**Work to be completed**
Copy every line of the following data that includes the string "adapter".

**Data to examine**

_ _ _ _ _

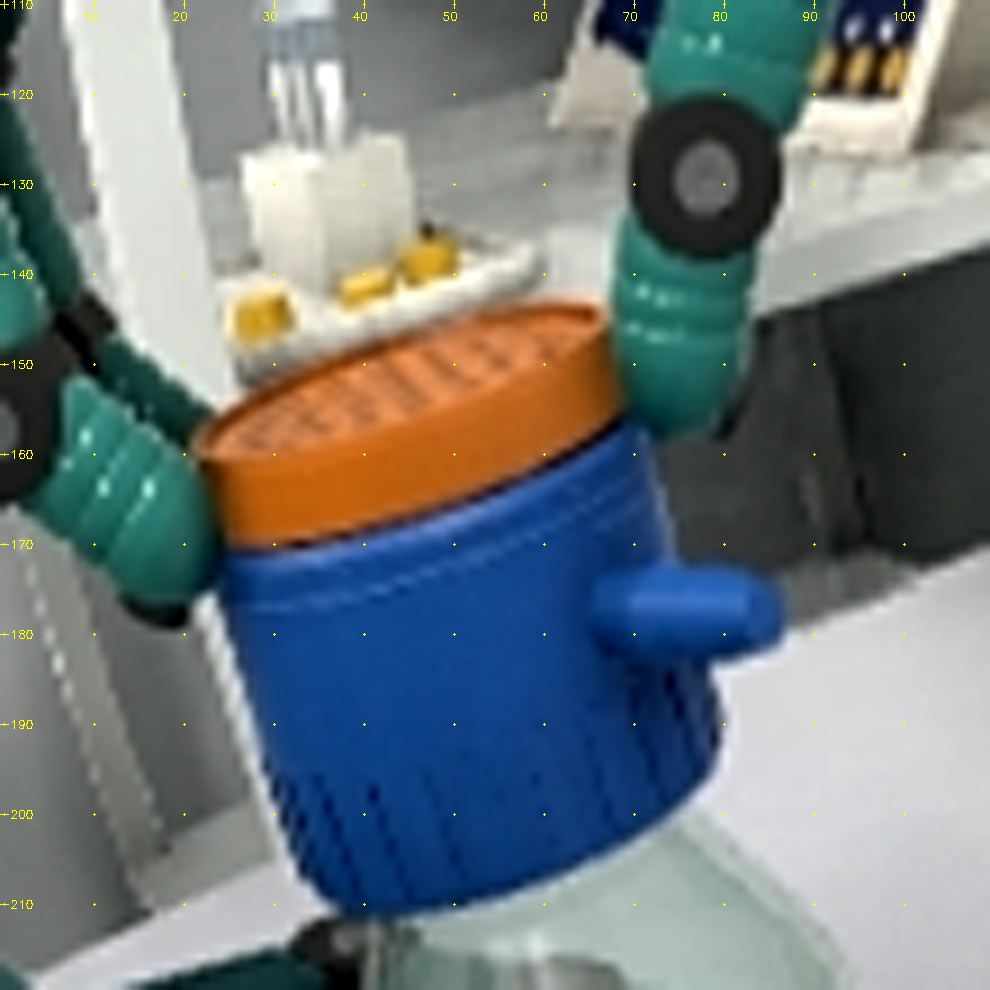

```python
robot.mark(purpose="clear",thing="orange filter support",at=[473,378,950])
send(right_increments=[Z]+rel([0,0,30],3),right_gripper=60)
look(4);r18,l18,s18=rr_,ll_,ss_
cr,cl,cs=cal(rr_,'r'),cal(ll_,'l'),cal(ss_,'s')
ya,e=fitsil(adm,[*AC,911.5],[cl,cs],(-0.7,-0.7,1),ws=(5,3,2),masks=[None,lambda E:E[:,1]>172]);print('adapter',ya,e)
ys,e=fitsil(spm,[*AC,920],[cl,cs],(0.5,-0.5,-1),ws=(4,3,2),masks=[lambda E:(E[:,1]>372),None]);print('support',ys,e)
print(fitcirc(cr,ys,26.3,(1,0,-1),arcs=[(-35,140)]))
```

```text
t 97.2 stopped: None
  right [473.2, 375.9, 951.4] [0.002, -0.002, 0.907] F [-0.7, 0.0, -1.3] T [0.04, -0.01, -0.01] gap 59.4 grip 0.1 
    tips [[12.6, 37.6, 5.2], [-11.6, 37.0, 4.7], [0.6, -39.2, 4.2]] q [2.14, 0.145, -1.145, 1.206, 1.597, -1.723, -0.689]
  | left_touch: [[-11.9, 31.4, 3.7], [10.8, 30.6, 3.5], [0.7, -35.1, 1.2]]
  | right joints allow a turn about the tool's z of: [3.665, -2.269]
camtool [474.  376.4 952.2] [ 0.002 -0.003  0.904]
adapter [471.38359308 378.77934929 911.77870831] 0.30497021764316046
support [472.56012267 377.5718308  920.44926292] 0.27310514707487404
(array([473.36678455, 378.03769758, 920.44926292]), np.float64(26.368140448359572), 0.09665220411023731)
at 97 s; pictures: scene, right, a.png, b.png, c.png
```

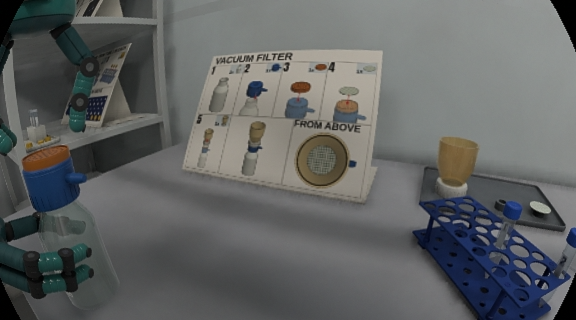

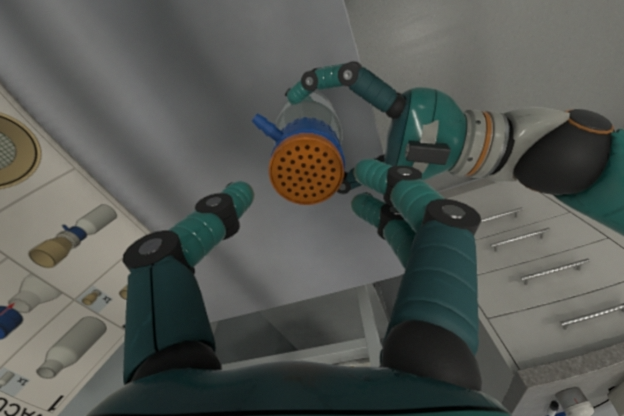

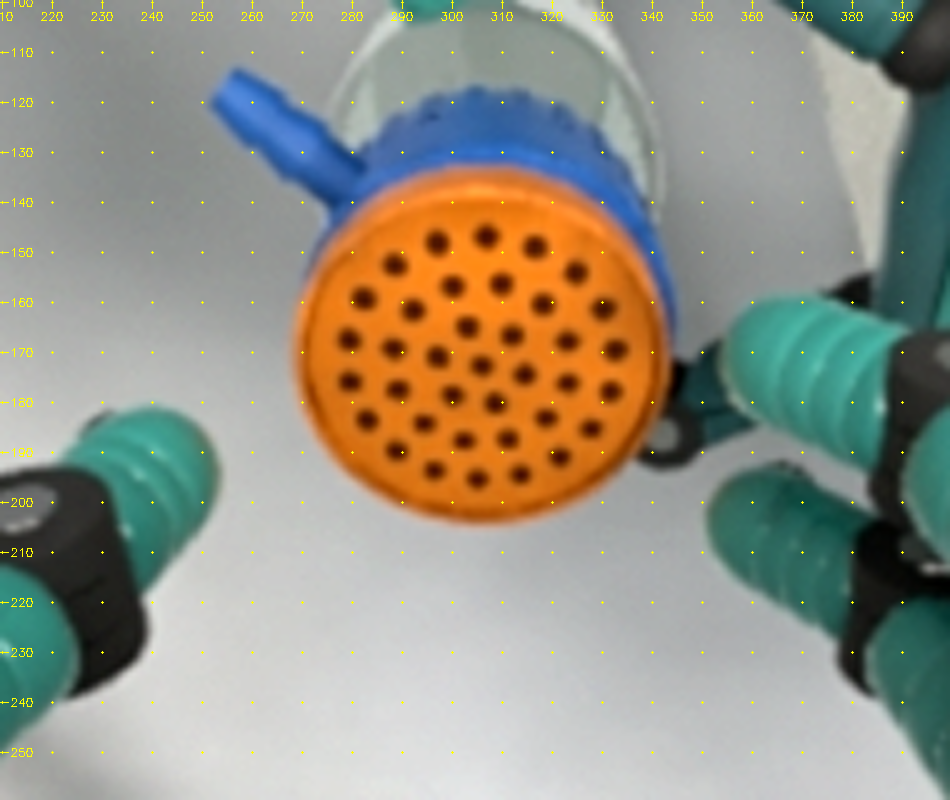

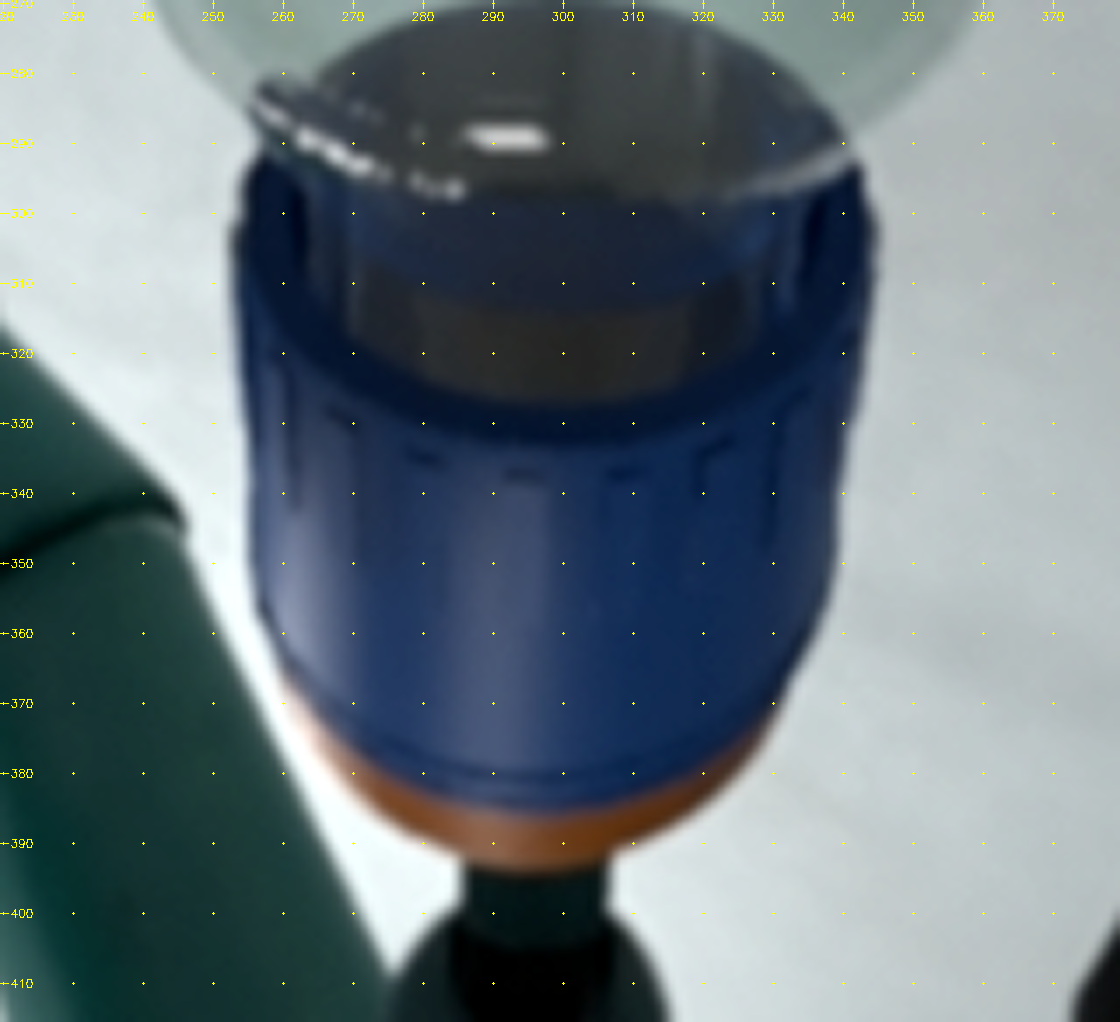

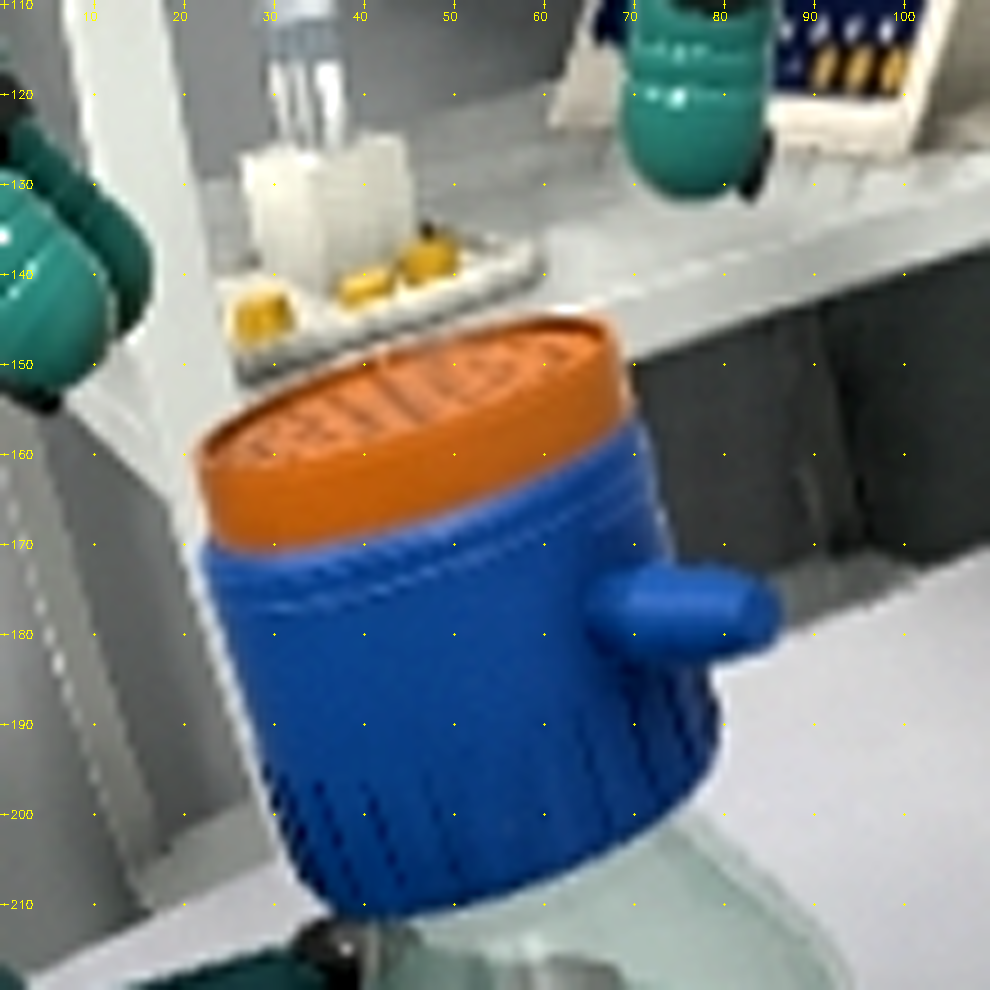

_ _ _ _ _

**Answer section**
ya,e=fitsil(adm,[*AC,911.5],[cl,cs],(-0.7,-0.7,1),ws=(5,3,2),masks=[None,lambda E:E[:,1]>172]);print('adapter',ya,e)
adapter [471.38359308 378.77934929 911.77870831] 0.30497021764316046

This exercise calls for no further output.